The explicit theme is the emptiness of “glory” (particularly “England’s glory”) as a justification for military endeavour and sacrifice. Owen tells us that it takes more courage to stand for peace than to fight a war, something that Britten himself wanted to believe, though it’s arguable that he had an easy time of it, having scuttled off to America at the start of the 1939-45 war – easier than Tippett, for instance, who went to prison for his stance. There may be hints of other considerations in Owen’s statement that he is “unwilling to prepare my mind and body for destruction” – Britten always put his own creative freedom first – and, against today’s sense of penal justice, Owen’s statement about those who make war, “Given a chance, I’d hang the lot” seems somewhat incongruous.
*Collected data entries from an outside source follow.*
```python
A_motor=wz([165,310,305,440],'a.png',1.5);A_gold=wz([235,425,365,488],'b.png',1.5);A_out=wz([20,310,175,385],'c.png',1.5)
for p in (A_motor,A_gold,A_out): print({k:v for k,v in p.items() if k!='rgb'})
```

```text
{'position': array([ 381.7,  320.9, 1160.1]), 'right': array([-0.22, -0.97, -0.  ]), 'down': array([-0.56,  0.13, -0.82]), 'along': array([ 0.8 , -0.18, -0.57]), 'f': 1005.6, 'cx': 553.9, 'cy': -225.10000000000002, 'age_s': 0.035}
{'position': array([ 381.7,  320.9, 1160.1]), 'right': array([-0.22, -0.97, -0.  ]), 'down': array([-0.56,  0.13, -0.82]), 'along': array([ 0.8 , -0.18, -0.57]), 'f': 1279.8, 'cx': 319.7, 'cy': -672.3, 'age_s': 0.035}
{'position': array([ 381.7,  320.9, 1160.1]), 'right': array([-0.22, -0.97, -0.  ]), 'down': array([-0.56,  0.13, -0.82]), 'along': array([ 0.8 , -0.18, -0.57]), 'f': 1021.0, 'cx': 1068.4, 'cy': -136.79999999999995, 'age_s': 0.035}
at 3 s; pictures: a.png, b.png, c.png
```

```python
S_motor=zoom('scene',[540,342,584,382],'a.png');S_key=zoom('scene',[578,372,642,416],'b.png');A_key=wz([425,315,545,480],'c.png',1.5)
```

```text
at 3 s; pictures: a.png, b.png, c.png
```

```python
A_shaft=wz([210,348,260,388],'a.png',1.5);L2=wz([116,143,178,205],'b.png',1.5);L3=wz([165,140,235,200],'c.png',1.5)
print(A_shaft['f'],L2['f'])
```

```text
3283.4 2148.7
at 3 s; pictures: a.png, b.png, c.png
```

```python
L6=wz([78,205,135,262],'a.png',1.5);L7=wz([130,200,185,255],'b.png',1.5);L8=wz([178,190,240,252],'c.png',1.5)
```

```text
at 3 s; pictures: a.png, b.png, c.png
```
But those are issues with the Piper libretto more than the music. It’s not easy to sing – the “ballad” that introduces and concludes the second Act is a striking reminder that Britten could write in warmly melodious style if he wanted to: he didn’t for the remainder of this work. The young singers whom I saw (there are two casts, as usual with the RNCM’s opera productions) gave very good accounts of themselves, and in particular Sam Rose (pictured above, with Daisy Mitchell as Kate) as Owen’s academy friend, the dutiful soldier who finally takes his girl’s affections from him, Lechmere. His is a very fine and mature tenor voice which I trust we will hear a great deal more of.Alex Riddell caught the agonized gutsiness of Owen Wingrave extremely well, and Esther Shea was both convincing and vocally excellent as Mrs Coyle (the wife of his academy teacher and the only person in the story to show him real sympathy – it’s the role originally given to Heather Harper). Daisy Mitchell, whom I saw in the last RNCM opera (as Lazuli in L’Étoile) also impressed in the difficult role of the unsympathetic, unfaithful fiancée, Kate. Johannes Gerges (Spencer Coyle) grew in confidence in the nearest thing to a father figure shown in the story, and Samuel Horton managed to be the aged, bewhiskered patriarch Sir Philip Wingrave. Kirsty McNaughton as the maiden aunt and Hannah Andrusier as Mrs Julian made up the gang of women-who-say-Go, and Grant Haddow, in redcoat uniform (pictured above with Alex Riddell), sang the Ballad beautifully.
The off-stage ladies of the RNCM Opera Chorus (conducted by Andre Chan) were good to hear – and the biggest plaudit of the whole evening goes to conductor Rory Macdonald, for injecting much-needed urgency and energy into a score that could so easily have dragged itself into tedium.